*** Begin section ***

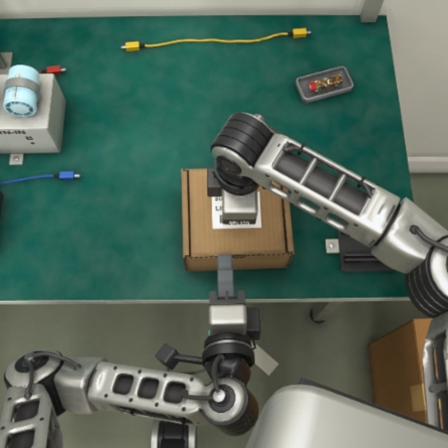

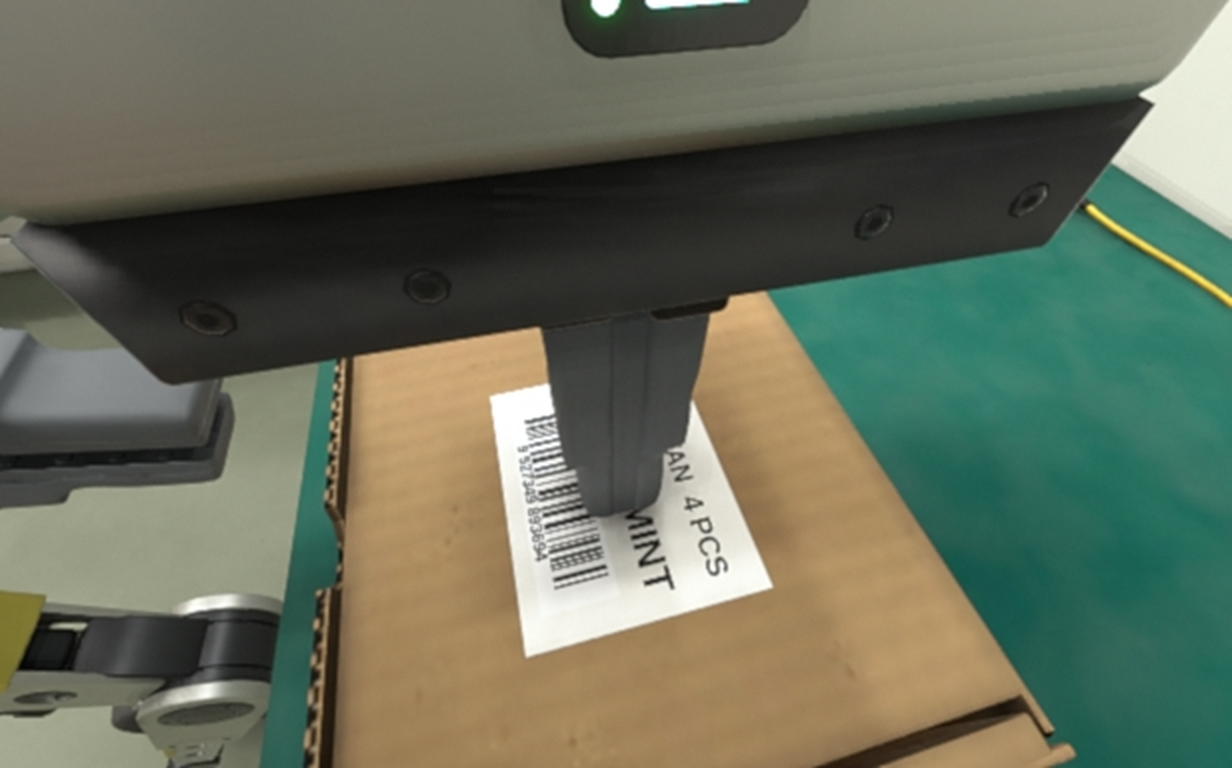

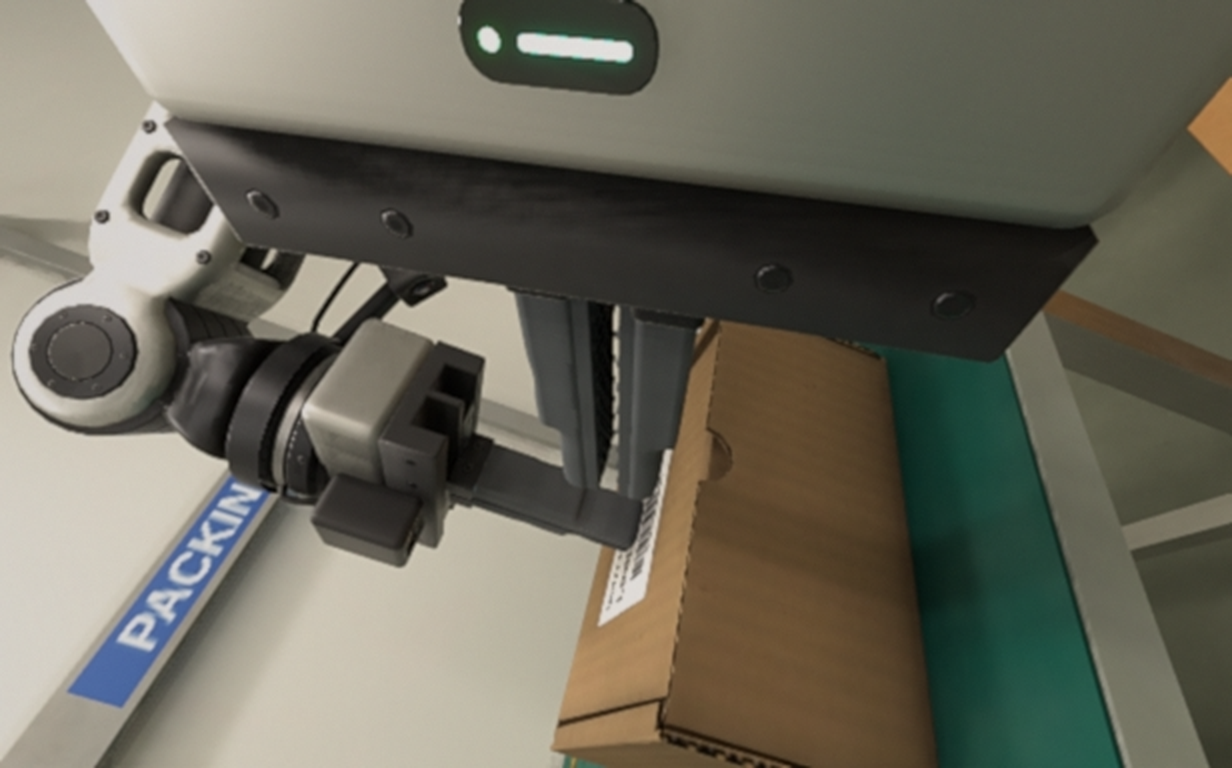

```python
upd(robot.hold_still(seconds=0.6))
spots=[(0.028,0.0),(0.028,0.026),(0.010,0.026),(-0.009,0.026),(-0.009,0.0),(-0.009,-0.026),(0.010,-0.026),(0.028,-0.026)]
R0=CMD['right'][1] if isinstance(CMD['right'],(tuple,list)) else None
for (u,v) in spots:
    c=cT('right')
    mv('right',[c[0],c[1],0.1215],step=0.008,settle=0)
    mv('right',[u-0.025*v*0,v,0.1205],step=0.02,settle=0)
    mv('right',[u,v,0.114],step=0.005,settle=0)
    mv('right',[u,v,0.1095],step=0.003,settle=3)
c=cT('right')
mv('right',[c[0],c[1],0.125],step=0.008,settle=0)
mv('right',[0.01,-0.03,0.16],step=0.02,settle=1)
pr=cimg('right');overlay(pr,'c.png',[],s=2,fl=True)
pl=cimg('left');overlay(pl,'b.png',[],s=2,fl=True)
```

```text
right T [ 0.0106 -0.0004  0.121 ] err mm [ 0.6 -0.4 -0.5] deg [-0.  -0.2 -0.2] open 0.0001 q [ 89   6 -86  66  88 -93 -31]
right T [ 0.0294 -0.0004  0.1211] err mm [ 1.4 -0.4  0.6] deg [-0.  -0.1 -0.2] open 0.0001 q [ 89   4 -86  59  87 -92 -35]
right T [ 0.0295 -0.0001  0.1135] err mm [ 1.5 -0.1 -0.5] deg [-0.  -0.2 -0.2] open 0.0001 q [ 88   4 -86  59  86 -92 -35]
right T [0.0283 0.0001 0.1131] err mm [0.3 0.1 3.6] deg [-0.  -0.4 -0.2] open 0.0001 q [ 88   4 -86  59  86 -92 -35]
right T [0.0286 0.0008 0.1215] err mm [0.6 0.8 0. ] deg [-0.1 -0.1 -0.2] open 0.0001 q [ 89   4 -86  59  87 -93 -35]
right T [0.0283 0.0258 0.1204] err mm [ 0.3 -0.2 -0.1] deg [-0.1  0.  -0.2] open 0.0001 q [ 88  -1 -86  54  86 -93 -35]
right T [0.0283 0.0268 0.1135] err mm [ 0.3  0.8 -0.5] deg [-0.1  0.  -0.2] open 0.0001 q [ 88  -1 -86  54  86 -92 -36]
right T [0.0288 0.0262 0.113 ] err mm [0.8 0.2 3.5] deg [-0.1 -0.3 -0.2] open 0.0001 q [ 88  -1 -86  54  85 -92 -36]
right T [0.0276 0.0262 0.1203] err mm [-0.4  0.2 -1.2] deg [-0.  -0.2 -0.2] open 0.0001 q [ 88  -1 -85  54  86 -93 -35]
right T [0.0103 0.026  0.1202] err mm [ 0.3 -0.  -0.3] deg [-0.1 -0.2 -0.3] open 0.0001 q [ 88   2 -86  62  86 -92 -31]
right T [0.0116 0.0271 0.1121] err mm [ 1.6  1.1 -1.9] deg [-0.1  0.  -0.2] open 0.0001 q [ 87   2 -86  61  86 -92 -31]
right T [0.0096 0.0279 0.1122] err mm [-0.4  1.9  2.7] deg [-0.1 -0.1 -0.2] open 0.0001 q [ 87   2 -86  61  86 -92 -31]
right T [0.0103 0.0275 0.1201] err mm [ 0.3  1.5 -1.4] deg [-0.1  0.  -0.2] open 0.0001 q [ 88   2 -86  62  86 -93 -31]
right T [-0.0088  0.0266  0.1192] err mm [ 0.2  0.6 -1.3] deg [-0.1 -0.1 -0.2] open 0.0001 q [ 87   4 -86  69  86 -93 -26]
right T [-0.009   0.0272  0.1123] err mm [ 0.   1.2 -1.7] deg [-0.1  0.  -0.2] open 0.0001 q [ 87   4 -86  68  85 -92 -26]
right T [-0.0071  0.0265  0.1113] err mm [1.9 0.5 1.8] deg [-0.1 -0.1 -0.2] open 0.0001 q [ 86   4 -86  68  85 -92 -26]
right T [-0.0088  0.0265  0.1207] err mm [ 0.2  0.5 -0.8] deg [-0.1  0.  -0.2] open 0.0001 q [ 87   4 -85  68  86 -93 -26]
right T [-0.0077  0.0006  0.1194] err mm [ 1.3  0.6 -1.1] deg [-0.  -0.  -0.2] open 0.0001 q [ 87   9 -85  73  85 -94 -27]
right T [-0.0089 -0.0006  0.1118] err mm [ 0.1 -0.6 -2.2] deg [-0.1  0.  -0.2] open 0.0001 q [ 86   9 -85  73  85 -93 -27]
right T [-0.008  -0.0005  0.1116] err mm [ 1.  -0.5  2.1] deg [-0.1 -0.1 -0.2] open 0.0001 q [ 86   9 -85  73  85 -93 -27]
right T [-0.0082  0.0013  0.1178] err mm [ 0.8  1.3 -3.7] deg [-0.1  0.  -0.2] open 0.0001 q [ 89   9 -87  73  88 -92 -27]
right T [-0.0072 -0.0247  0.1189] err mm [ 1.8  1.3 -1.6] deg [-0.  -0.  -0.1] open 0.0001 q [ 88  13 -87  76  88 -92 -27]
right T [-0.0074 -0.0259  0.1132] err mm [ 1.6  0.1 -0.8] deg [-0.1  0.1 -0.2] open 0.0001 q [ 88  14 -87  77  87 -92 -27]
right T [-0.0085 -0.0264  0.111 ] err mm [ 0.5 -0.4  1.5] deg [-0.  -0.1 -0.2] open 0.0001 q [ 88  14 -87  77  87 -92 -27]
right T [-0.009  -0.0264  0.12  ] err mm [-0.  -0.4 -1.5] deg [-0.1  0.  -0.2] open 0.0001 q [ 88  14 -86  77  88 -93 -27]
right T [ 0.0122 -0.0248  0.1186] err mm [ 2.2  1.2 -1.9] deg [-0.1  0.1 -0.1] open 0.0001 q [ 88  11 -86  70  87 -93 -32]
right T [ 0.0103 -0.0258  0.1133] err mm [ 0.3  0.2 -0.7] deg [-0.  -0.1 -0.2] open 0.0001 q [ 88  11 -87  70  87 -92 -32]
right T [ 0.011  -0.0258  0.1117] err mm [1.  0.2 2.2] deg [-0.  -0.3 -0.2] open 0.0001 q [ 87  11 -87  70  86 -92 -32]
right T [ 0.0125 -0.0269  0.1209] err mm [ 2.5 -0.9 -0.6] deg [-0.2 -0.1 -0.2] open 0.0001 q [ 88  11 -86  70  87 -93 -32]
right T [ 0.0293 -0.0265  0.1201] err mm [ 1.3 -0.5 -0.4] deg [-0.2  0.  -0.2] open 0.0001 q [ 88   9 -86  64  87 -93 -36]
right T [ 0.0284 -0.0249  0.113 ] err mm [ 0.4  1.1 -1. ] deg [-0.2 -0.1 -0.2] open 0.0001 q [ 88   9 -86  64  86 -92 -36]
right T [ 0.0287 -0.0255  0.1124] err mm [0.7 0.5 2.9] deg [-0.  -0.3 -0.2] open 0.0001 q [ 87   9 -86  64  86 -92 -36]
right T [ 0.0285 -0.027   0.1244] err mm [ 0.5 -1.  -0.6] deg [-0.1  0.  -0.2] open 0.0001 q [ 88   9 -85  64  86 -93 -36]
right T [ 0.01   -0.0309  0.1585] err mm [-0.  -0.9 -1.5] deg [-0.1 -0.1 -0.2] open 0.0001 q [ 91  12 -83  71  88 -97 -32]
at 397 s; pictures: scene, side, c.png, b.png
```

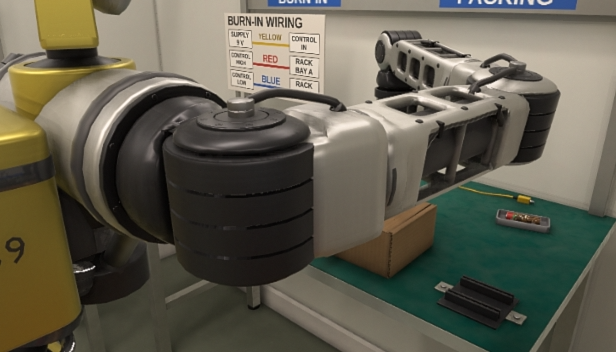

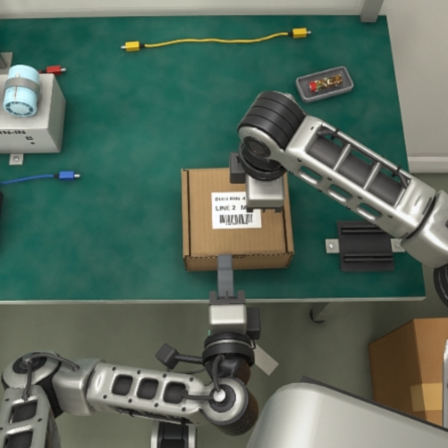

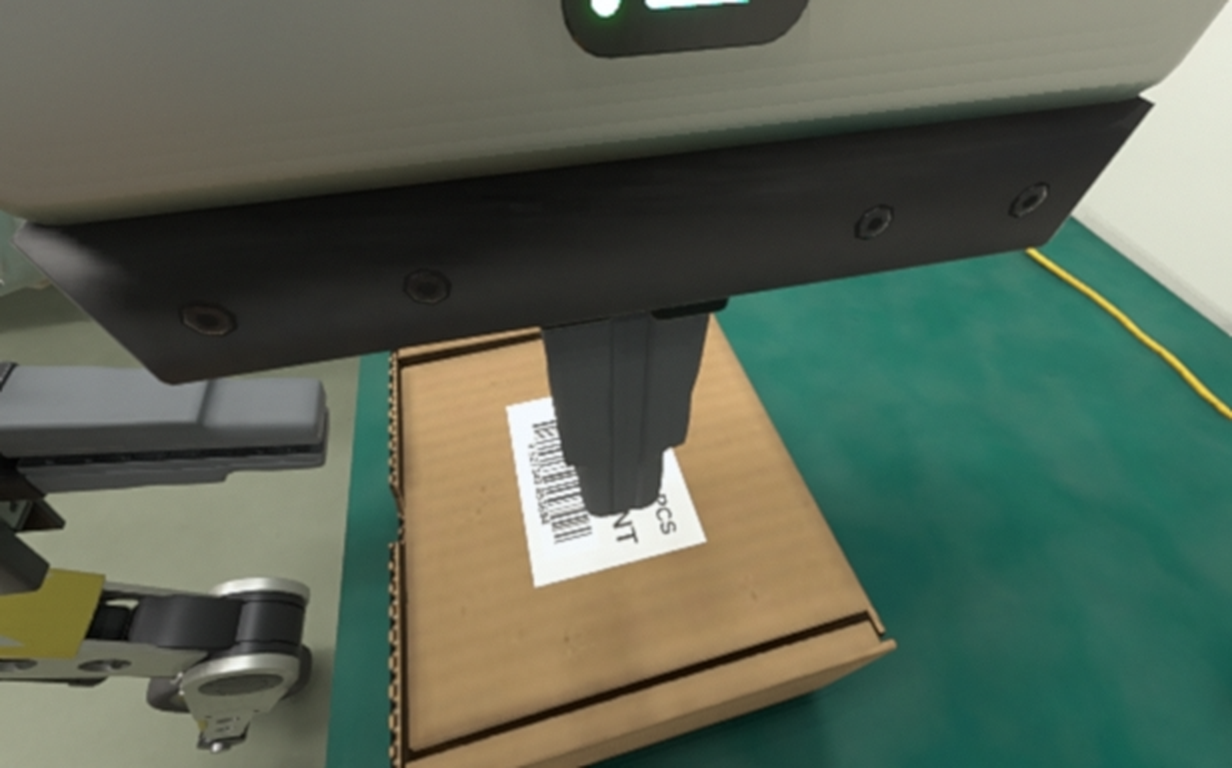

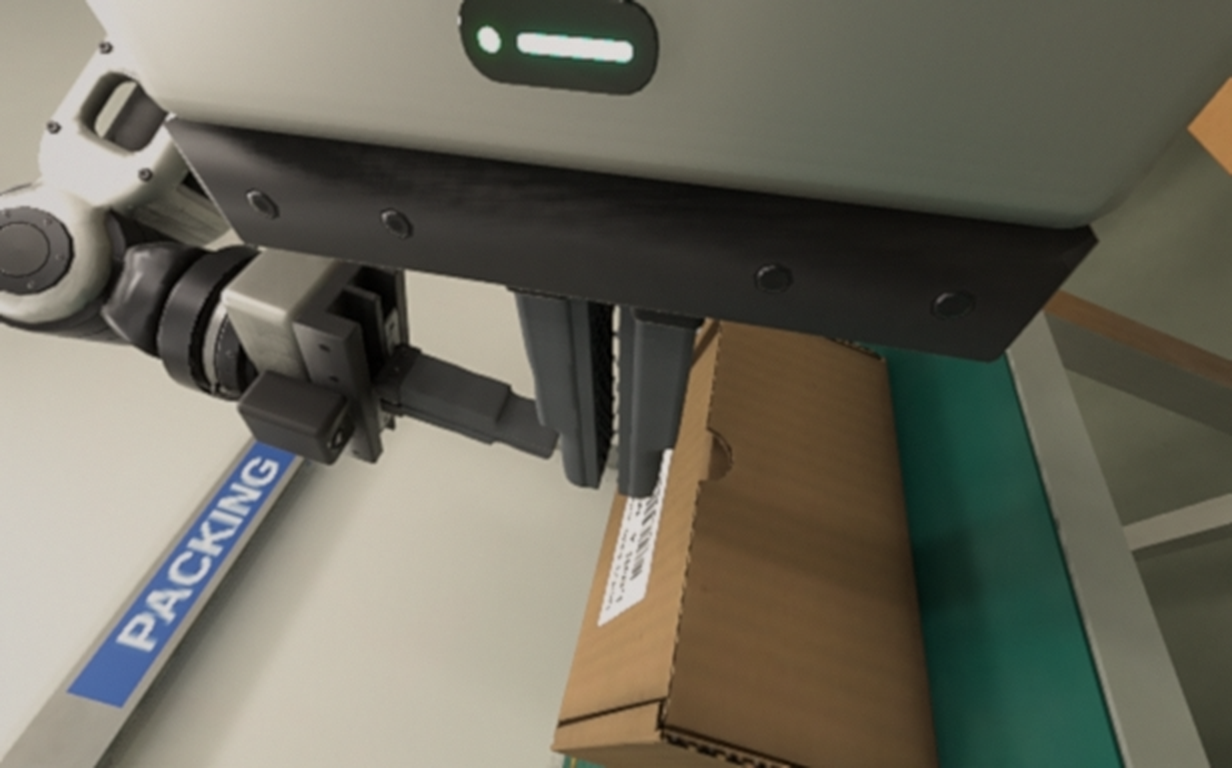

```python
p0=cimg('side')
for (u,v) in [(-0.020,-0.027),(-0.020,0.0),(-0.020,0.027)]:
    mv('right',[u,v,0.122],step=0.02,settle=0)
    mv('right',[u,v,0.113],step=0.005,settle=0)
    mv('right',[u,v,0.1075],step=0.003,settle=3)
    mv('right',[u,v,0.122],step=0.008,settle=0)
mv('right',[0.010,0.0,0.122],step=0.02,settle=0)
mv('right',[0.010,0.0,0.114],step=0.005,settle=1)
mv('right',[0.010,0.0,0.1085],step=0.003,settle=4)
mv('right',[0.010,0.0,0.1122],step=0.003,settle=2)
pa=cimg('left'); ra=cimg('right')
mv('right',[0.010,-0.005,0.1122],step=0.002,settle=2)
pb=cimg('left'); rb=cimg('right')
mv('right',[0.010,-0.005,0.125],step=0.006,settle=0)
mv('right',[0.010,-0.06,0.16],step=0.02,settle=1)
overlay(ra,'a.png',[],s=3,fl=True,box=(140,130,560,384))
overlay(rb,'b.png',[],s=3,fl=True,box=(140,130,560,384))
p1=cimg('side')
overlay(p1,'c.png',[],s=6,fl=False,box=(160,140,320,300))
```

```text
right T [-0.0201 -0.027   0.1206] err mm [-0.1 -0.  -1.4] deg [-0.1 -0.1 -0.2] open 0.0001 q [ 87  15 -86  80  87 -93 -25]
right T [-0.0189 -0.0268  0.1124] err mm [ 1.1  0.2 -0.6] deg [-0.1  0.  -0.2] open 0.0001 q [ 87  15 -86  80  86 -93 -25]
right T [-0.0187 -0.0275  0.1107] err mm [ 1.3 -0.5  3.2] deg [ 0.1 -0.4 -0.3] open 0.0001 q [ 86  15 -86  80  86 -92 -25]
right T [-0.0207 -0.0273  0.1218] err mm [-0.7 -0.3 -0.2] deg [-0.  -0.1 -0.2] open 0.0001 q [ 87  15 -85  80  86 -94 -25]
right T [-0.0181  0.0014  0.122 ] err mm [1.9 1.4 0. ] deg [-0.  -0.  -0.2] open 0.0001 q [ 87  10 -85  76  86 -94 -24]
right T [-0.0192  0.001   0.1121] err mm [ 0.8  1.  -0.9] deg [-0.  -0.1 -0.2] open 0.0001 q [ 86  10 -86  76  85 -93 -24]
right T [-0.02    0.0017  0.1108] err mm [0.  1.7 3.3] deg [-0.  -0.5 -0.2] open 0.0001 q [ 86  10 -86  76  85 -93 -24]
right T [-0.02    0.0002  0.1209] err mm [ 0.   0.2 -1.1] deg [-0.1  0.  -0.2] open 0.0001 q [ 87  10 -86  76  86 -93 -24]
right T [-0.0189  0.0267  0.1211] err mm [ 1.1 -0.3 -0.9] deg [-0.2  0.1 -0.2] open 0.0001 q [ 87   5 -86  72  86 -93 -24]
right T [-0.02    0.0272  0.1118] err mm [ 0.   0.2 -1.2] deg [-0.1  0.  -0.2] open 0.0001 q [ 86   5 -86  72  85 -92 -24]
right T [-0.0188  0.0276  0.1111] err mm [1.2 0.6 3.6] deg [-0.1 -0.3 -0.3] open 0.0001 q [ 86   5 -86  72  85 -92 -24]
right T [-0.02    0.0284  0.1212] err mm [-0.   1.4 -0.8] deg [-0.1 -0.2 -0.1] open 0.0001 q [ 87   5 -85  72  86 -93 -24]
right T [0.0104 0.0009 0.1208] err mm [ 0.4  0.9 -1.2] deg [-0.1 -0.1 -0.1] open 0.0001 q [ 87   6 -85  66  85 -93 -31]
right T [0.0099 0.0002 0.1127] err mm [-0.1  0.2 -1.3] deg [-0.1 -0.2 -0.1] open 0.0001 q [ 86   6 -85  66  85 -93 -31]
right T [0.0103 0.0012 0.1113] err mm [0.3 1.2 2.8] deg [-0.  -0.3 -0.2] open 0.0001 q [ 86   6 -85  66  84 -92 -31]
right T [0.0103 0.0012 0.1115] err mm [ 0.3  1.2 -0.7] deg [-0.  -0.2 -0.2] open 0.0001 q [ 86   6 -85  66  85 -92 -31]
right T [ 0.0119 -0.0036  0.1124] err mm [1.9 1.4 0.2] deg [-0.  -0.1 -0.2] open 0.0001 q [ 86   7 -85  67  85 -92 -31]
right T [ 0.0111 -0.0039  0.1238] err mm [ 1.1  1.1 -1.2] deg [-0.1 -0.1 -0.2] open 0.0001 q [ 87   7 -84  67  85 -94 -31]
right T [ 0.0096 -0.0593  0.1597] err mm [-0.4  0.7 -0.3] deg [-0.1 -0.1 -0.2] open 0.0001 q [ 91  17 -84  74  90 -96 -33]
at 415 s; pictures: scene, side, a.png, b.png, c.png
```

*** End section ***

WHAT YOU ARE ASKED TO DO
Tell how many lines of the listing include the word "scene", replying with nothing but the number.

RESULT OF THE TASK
2